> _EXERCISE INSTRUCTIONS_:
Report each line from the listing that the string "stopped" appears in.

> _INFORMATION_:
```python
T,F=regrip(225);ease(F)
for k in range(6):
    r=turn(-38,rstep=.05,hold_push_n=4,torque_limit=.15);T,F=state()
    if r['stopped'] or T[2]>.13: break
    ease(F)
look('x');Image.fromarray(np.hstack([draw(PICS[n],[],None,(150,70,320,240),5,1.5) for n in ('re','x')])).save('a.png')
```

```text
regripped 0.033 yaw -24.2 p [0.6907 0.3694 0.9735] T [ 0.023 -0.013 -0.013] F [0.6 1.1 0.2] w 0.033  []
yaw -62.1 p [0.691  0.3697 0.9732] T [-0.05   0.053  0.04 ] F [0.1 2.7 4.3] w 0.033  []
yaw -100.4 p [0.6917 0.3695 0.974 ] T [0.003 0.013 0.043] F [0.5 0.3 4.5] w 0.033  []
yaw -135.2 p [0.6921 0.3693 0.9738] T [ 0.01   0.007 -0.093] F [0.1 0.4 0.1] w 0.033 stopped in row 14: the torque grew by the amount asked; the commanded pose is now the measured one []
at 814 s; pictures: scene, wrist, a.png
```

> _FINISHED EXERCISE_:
    if r['stopped'] or T[2]>.13: break
yaw -135.2 p [0.6921 0.3693 0.9738] T [ 0.01   0.007 -0.093] F [0.1 0.4 0.1] w 0.033 stopped in row 14: the torque grew by the amount asked; the commanded pose is now the measured one []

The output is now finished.